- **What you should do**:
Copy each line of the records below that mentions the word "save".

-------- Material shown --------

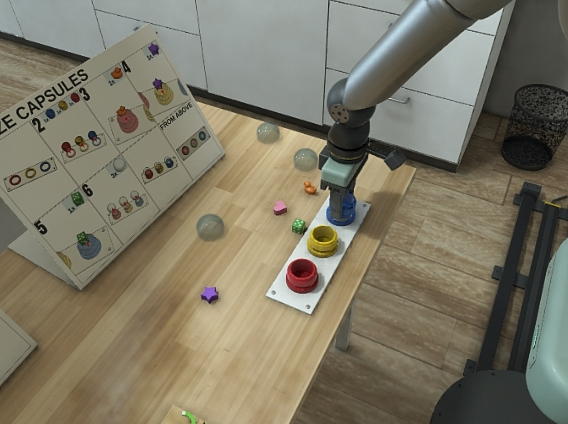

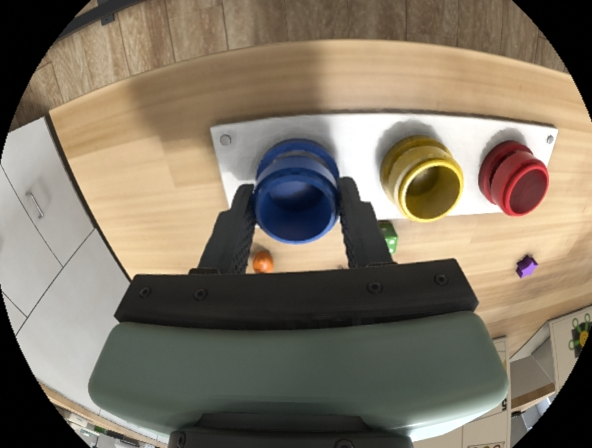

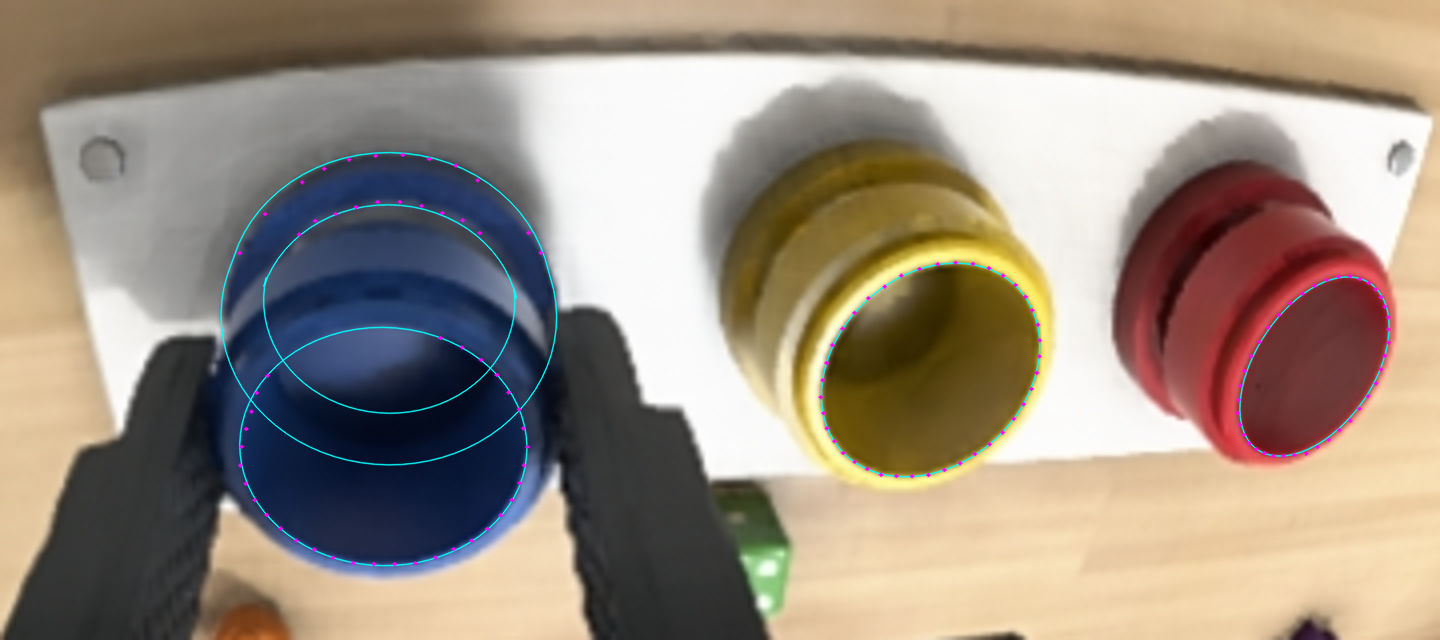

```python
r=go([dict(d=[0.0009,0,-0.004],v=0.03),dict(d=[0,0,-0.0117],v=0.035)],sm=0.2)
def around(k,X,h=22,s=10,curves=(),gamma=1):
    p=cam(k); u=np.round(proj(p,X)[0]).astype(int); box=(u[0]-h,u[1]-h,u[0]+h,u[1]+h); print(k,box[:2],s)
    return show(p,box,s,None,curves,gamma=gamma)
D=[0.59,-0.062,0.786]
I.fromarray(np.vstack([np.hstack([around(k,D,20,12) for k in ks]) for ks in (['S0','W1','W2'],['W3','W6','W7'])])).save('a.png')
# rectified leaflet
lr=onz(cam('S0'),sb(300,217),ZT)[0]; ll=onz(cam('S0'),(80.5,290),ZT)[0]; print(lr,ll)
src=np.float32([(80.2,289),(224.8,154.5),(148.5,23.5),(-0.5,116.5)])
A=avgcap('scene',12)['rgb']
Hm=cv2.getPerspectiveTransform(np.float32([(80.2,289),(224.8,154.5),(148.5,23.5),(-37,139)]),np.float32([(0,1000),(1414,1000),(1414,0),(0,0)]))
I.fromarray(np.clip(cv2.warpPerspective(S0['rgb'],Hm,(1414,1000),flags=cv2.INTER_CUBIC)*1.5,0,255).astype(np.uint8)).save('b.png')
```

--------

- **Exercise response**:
I.fromarray(np.vstack([np.hstack([around(k,D,20,12) for k in ks]) for ks in (['S0','W1','W2'],['W3','W6','W7'])])).save('a.png')
I.fromarray(np.clip(cv2.warpPerspective(S0['rgb'],Hm,(1414,1000),flags=cv2.INTER_CUBIC)*1.5,0,255).astype(np.uint8)).save('b.png')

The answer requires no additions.